The latest uncertainty arises from the inability of the Congress to fix the alternative minimum tax. Or, more precisely, it arises from the inability of the Congress to turn its attention in a timely way to the question. The problems with the AMT are not new and did not surface yesterday. The problems have been growing during the past few years, and they were predicted by tax experts even earlier. The need to repair the AMT is not an emergency like the devastation of a hurricane. It is not sudden and unexpected. It is not the product of uncontrollable nature but the result of bad planning and design by the very institution, the Congress, that now stumbles to clean up its own failures.
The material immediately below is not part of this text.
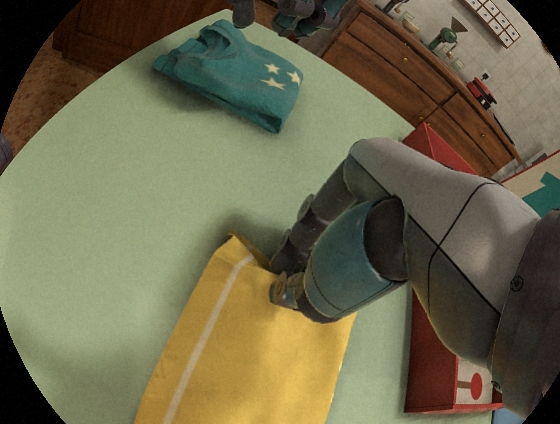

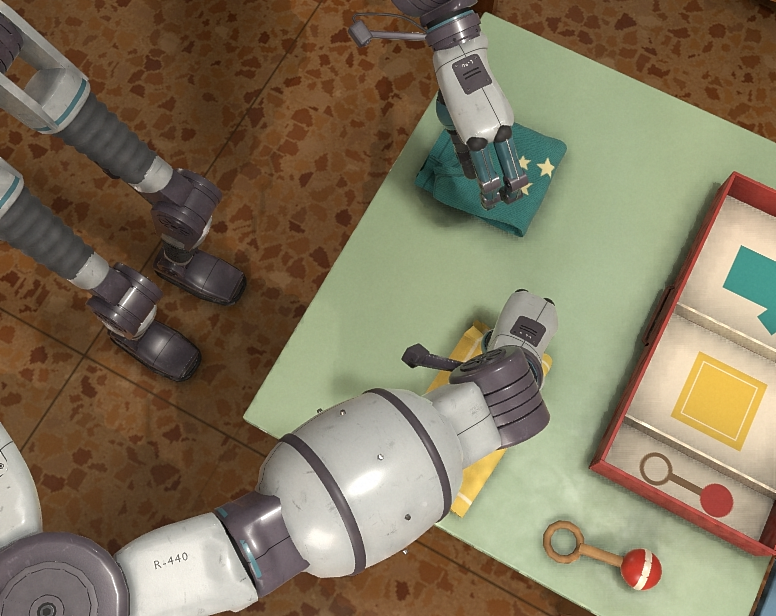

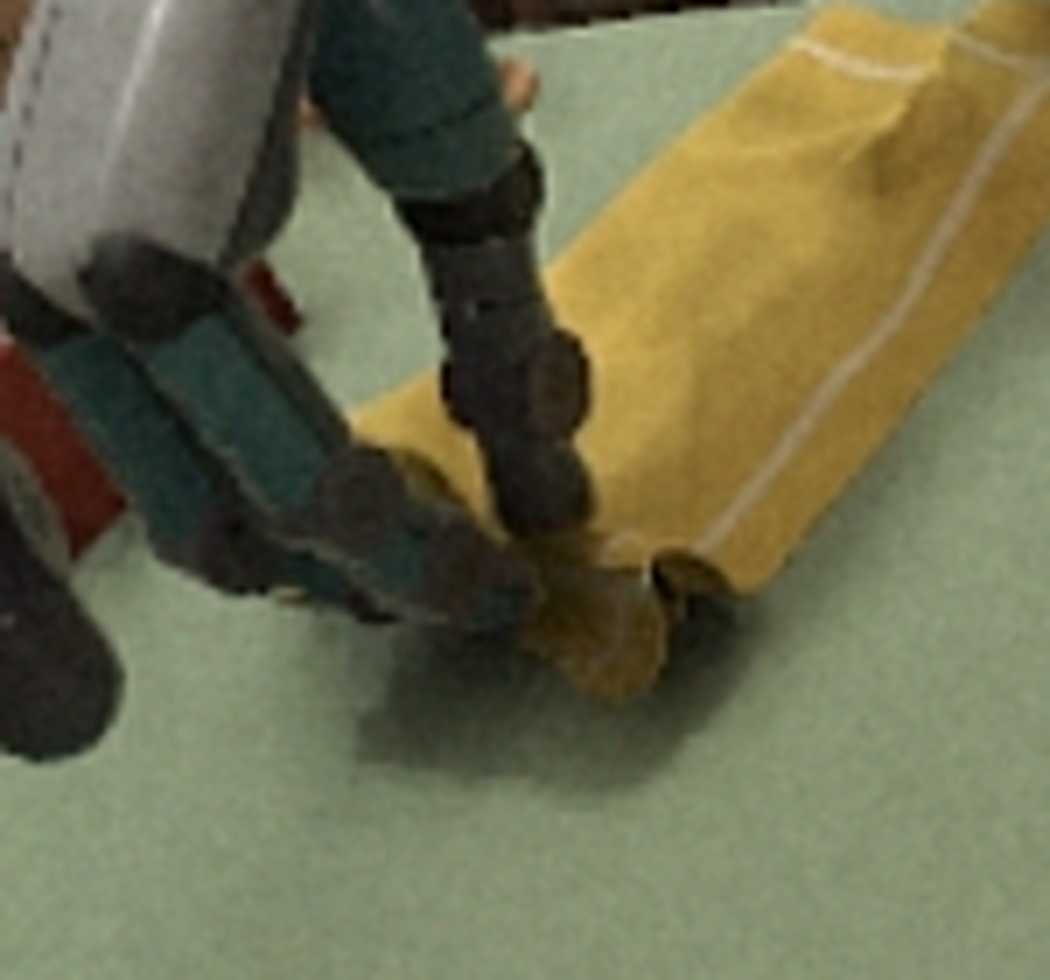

Could a "prospective only" rule be crafted that allowed for retroactive legislation under specified circumstances? Probably, though the lobbyists again would try to define those circumstances so as to preserve their opportunities to push through retroactive legislation.

Would such a rule work? I doubt it. Such a rule doesn't address the underlying problem. Unless there were some provision prohibiting the election to Congress of procrastinators, people lacking in time management skills, folks who are inconsiderate of others, and individuals who put the interests of specialized groups above the interests of the nation, the problem facing the IRS and taxpayers as the 2007 tax return filing season approaches will continue to trouble the country for a long time.

A prospective only rule would make the AMT problem worse. It would prevent the Congress from fixing the problem in time for the 2007 tax year. So perhaps a different sort of rule is required. Perhaps the Constitution ought to provide that until the Congress finishes its work, no member is permitted to return home to campaign or to engage in campaign fund-raising. Members of Congress need to learn that they were elected to serve, not to devote substantial amounts of energy to preparing for, and seeking, another term. If they want another term, then they can earn it by doing their job in a timely and competent way, for which a reward can be re-election. Voters, though, need to stop re-electing members of Congress because of yet more promises likely to go unfulfilled or because of favors granted. Perhaps a practice used in many other organizations would make sense, namely, after serving a term (or perhaps two in the House), a member must stand down for one or two terms before being again eligible to return. That sort of rule might encourage members of Congress to focus on their legislative work.

It's not just the tax law that is affected, though that is the area with which I am most familiar. It's a problem that affects every area of federal law, and that has manifested itself on several occasions in the partial shut-down of the federal government. It's a problem that makes one wonder where Congress has its scheduling priorities.

So don't panic when you cannot find tax forms later this year or even in January. Do, however, be certain that you have the most recent version. And then hope that the forms aren't changed yet again after you file your 2007 return. Yes, that has happened. Yes, it can happen again.